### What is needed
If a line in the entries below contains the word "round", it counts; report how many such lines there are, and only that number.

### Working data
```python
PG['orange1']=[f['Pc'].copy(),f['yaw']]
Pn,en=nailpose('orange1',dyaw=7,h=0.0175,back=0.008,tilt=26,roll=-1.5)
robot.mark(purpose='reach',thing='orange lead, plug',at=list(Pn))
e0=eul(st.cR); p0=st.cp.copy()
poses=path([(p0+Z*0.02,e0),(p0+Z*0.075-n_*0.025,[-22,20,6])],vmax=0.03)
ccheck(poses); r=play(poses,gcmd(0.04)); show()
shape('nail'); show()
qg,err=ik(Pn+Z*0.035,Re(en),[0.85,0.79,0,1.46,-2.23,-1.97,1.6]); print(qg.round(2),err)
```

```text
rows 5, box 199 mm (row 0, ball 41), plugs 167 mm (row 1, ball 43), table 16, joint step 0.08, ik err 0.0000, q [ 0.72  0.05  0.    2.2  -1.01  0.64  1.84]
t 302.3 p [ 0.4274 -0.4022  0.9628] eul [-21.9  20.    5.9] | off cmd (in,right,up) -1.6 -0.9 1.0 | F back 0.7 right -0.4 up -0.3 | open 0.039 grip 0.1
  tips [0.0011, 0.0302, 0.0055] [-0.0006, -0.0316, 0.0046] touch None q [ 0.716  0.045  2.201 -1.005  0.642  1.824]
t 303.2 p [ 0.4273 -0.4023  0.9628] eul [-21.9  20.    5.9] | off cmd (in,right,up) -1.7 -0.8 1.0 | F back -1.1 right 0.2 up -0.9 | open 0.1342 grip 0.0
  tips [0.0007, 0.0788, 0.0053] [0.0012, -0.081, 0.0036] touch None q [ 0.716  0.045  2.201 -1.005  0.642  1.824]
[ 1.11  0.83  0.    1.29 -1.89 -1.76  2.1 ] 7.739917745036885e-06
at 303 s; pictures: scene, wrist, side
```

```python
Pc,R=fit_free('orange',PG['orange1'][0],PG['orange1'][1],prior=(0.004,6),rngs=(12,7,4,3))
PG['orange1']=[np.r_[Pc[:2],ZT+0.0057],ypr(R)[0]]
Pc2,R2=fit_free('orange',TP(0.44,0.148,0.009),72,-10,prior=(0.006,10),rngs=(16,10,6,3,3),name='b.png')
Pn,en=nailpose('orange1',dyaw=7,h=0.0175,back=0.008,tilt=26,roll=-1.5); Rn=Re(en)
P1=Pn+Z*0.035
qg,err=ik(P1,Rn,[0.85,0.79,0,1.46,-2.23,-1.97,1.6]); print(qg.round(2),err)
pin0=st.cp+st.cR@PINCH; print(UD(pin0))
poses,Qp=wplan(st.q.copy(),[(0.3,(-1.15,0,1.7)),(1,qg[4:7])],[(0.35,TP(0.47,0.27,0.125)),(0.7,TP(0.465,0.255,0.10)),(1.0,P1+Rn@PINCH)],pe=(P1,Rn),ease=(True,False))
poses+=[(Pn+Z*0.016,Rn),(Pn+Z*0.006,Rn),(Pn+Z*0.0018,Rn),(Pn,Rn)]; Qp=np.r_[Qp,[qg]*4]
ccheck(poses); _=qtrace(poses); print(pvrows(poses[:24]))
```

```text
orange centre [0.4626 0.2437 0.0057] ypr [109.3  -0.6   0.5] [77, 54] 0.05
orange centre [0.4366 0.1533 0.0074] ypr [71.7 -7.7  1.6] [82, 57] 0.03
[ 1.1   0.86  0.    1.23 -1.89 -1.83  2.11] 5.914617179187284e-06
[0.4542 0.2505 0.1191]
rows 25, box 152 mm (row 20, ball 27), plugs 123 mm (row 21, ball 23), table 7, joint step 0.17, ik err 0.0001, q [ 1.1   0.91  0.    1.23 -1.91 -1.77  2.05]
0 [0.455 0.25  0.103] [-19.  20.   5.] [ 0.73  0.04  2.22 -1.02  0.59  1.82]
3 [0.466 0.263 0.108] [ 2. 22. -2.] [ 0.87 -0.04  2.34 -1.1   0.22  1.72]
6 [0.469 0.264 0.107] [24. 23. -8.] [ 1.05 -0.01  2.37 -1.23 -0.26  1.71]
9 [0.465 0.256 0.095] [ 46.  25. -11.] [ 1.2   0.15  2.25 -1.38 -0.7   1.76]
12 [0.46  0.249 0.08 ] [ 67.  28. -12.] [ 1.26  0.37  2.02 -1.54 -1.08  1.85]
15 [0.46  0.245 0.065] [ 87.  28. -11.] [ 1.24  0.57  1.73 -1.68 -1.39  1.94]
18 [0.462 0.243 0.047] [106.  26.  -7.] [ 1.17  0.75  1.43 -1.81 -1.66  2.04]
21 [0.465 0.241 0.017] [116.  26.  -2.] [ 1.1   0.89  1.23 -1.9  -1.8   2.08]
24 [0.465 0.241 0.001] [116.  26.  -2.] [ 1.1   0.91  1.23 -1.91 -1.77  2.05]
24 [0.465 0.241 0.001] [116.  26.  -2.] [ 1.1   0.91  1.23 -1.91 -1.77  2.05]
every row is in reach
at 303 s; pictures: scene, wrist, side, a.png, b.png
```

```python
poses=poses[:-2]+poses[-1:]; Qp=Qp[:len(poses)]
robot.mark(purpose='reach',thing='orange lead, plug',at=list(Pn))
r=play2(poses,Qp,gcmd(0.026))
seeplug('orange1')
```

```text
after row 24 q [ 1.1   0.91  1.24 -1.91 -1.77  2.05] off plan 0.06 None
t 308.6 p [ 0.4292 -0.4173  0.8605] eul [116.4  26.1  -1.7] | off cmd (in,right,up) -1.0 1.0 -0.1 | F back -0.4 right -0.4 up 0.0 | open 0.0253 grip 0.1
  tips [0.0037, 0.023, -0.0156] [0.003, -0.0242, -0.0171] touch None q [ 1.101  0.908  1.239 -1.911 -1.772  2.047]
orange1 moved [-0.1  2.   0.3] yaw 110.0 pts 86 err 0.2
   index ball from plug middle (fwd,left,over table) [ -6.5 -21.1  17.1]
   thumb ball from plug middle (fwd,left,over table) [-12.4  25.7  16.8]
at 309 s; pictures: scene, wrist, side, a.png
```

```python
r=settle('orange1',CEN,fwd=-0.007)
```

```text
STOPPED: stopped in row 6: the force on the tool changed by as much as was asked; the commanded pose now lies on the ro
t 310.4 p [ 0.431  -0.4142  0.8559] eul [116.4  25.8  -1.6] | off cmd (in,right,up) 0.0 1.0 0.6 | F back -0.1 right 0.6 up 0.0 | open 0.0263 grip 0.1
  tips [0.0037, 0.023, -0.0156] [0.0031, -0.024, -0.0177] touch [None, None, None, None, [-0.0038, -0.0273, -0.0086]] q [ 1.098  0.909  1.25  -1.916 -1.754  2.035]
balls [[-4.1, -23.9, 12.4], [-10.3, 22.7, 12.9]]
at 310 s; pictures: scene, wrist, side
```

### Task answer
2